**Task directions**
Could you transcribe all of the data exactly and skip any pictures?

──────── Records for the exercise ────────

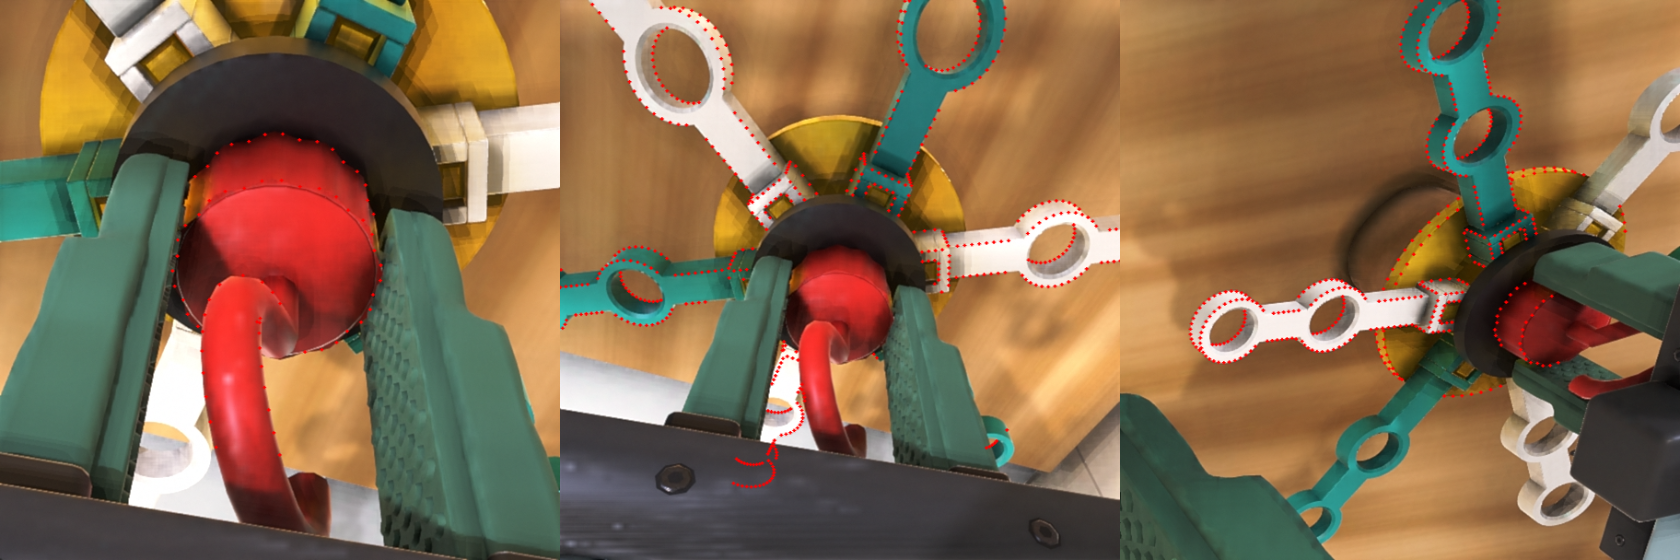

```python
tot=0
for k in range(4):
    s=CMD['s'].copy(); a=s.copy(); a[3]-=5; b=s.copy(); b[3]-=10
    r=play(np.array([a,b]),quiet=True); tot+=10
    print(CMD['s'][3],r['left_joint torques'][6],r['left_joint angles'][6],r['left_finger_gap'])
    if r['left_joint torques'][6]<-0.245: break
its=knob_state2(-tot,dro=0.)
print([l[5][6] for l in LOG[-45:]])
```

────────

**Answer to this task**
```python
tot=0
for k in range(4):
    s=CMD['s'].copy(); a=s.copy(); a[3]-=5; b=s.copy(); b[3]-=10
    r=play(np.array([a,b]),quiet=True); tot+=10
    print(CMD['s'][3],r['left_joint torques'][6],r['left_joint angles'][6],r['left_finger_gap'])
    if r['left_joint torques'][6]<-0.245: break
its=knob_state2(-tot,dro=0.)
print([l[5][6] for l in LOG[-45:]])
```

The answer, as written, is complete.